I needed an extra bed in my old house for one of the tenants. Rather than buy something,
I decided to just build a bed out of construction lumber.
Building this bed turned out to be a one day project. I was also a little limited by the tools I had around, as I had already moved many of the tools from my old workshop. So the only power tools I used in building this bed were a table saw, a hand drill, a small power planer, and a belt sander.
I spent under $30 on materials, although I already had the screws and dowels. If I had bought everything, it would still have been under $50.
I didn't actually use a single 2x4. Rather, I used spruce lumber normally used for framing. I used three 2x8's, one 2x6, one 2x10, and two 2x2's. all 8' long.
The bed rails each have a 2x2 (1.5"x1.5") attached to the bottom inside edge, on which the slats supporting the mattress rest. The image at left is a cross section of the bed illustrating this.
When using construction lumber to build furniture, its necessary to carefully select the boards to use. Fortunately, something like a bed frame is heavy enough that a light twist in the lumber can be forced straight when assembling it.
Although construction lumber comes planed, it is typically not planed to a smoothness desired for furniture projects. I had already moved my thickness planer and jointer from my shop, so the next most convenient thing to use was a power planer. The power planer is about the size of a regular jack plane, but it works more like a mini upside down 3" wide jointer. The wider boards required three side by side passes to plane. On some of the boards, I still ended having some ridges between the passes, which I sanded with a belt sander.

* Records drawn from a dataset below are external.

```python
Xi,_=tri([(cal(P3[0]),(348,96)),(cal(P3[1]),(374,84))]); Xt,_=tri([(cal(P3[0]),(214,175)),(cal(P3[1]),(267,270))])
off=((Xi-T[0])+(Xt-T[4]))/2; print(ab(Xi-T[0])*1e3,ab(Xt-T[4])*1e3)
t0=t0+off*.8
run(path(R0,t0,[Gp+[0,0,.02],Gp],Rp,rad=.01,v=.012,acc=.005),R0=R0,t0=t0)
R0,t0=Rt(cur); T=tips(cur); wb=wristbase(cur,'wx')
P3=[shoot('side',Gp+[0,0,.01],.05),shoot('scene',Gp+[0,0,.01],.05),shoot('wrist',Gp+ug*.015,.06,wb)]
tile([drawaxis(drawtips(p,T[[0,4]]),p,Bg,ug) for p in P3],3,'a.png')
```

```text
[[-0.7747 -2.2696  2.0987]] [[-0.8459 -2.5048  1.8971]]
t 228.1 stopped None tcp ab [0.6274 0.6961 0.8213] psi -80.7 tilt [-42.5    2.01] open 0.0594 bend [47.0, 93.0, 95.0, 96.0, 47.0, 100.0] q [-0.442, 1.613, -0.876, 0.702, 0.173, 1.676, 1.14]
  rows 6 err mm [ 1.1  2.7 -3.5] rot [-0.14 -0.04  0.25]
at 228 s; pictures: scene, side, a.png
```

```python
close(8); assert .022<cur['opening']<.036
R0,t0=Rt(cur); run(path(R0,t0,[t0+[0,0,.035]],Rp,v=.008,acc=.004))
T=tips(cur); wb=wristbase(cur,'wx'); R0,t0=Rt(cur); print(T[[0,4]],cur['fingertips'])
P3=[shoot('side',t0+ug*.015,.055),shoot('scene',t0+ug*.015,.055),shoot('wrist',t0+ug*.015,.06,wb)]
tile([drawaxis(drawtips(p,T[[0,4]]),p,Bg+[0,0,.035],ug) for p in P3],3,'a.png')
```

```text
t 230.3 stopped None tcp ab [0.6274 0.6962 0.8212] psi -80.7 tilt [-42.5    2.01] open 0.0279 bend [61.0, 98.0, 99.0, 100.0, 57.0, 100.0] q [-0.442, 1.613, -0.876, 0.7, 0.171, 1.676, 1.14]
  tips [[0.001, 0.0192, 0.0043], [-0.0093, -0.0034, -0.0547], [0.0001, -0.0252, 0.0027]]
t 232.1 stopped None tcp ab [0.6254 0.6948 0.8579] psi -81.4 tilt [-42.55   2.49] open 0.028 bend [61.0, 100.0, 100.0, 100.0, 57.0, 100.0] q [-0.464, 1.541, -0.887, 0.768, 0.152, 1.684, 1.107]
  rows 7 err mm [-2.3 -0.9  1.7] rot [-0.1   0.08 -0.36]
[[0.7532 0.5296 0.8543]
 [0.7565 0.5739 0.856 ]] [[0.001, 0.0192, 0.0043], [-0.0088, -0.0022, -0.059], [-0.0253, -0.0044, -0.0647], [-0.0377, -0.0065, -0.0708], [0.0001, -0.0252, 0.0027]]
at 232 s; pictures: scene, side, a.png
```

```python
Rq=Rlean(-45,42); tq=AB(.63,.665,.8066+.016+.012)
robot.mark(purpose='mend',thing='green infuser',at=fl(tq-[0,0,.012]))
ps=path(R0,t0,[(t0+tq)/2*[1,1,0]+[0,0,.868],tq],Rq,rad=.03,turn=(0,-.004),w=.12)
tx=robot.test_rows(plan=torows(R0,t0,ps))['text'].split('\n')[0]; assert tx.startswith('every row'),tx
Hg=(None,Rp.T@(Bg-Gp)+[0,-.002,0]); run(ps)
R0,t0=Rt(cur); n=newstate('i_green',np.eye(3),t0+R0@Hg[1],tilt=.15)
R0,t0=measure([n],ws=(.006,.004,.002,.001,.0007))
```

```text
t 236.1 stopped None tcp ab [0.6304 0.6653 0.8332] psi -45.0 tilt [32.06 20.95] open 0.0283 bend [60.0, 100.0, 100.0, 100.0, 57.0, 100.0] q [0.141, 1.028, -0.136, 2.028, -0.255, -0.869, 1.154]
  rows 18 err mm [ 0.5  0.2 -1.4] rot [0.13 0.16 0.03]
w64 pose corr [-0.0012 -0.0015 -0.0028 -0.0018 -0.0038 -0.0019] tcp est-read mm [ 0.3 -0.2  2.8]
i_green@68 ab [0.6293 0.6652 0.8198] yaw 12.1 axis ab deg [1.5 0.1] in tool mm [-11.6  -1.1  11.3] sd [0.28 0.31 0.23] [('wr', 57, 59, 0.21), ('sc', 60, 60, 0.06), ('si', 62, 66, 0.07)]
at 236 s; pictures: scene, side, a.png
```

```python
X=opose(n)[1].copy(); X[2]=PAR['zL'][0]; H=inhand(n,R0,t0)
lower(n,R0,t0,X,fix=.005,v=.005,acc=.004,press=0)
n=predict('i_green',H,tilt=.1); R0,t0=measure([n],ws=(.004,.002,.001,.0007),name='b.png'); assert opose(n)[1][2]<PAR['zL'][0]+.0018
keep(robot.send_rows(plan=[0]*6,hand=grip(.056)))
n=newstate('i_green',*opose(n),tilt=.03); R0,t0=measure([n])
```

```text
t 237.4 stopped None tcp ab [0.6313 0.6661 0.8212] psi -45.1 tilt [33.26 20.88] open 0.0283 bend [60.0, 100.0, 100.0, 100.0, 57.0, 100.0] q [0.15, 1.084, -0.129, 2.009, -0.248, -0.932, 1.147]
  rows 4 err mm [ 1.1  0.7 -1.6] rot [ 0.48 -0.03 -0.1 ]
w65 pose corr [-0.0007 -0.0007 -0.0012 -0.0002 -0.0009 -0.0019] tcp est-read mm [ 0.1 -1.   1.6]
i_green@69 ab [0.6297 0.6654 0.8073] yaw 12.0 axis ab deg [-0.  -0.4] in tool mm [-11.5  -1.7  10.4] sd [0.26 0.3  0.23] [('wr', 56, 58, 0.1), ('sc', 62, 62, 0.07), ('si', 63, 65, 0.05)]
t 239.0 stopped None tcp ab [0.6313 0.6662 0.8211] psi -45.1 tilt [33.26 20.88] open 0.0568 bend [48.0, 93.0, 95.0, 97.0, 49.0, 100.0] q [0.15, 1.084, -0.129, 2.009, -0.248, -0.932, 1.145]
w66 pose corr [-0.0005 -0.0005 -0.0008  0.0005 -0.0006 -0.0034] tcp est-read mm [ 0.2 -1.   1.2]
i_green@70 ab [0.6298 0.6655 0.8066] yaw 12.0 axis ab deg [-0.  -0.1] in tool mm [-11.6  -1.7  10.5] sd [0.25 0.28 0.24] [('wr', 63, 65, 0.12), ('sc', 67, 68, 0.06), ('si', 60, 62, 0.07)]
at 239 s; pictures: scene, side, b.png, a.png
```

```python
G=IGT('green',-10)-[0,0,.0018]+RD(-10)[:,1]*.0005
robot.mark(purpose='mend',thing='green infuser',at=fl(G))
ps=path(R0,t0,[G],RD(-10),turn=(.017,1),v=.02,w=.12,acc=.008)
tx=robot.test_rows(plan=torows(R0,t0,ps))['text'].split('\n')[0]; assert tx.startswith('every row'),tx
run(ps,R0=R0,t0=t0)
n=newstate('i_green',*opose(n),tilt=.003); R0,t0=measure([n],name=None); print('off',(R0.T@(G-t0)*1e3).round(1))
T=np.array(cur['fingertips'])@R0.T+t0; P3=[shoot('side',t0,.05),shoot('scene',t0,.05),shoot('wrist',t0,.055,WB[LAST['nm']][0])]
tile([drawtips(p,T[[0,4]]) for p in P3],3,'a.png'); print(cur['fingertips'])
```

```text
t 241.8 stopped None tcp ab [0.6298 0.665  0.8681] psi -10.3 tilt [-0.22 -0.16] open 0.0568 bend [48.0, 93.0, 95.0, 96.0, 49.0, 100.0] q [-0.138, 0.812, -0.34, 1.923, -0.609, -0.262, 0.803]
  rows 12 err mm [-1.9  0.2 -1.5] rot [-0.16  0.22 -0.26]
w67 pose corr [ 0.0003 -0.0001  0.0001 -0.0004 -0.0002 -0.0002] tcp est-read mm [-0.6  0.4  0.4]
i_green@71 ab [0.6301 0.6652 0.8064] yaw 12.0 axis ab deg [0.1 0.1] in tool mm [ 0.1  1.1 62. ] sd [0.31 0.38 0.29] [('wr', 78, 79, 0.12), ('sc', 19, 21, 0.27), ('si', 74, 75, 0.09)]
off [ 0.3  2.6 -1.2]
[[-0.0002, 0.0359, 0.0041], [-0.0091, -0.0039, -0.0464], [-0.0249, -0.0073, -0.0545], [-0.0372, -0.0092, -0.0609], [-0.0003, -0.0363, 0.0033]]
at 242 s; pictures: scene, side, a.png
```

I also put a quarter inch chamfer on all the exposed edges. The power planer infeed side has a 45 degree V notch in it, which allowed me to get a consistent depth of chamfer whether I was putting it on top of the factory rounded edge, or a fresh square edge from a rip cut. I decided to make quarter inch chamfers part of the overall styling of this project.
For chamfers in the end grain, I just cut them by hand with a sharp knife.
The overall bed design consists of a headboard and footboard of similar design, with the side rails screwed onto the head and foot boards. The bed posts are two 2x3's side by side, with a notch for where the side rails screw in.
Putting some nice curves on the headboard like I did with this one would have been better, but I already removed my bandsaw from the old shop. So I had to make do with some straight cuts instead.
The horizontal members of the head and foot board are joined to the posts with 5/8" dowels. The dowel joints are drilled and glued through just one of the 2x3's of the post. To drill the holes, I securely jig up the horizontal board with the piece of the post, and drill through both pieces. That way, I can ensure the holes line up between the two parts, even if I only freehand drill them with a hand drill. I'd used that same approach when building a workbench
The diagram at left shows how everything is jigged up for the drilling.
The widest board that I was using for the head board was actually cupped a little bit, but jigging it up for drilling also forced it flat while clamped. After drilling the holes, I just glued the dowels in place with the clamps still in, so now the dowels hold it flat.
After gluing and hammering the dowels in, I found I had a slight gap between the horizontal boards of the headboard and the post.
I didn't have any clamps long enough to span the width of the bed, so clamped two pieces of wood to the horizontal board, and used those to pull the joint together.
This does require that the bottom two clamps in the photo are tightened quite hard. I recommend you don't attempt to do this with anything other than all metal clamps that are tightened with a screw.
If all this seems too much trouble to you, another approach would be to use some 4" long wood screws instead of dowels. Not quite as sturdy, but sturdy enough, and the gaps close just by tightening the screws.
After gluing the head board and foot board together, I took one pass over the half post with the power planer to flatten the outside surface. I then proceeded to glue the other 2x3 onto the post.
This part is a bit tricky, because with lots of glue in the joint, it will try to 'float' to the side as clamps are applied. The one clamp in the photo that is in a vertical position was to hold that piece aligned better.
I still ended up having the parts misaligned by about a millimeter. I just planed a millimeter or two off the sides of the post to smooth it out afterwards. I cut the bevels onto the post last. For bevels on the inside side (next to the hadboard), I couldn't get the power planer into the corner, so cut those with a hand plane.
The bed side rails consist of 2x8 x 8' pieces of lumber, cut to 80" in length and 7" in width. A 2x2 (1.5"x1.5") is screwed and glued to the bottom edge. A small block is then glued every 6" to keep the slats from sliding around.
Finally, the side rails are screwed into the gaps left on the post. I used six 2.5" #8 screws. In retrospect, #10 screws would have been slightly better, but the #8 screws was what I had lying around.
And finally, the bed frame all assembled. For the slats, I used recycled lumber. Ironically, the slats are salvaged from an old box spring that I had dismantled at some point.
I'm no big fan of box springs. Its much better to have the mattress elevated on slats instead, so that there is lots of room under the bed for storing stuff.
Besides, this gives more room for the Calvin and Hobbes-esque monsters to hide under the bed.
I am rather satisfied with how little time it took to build this bed, and how solid the whole thing ended up.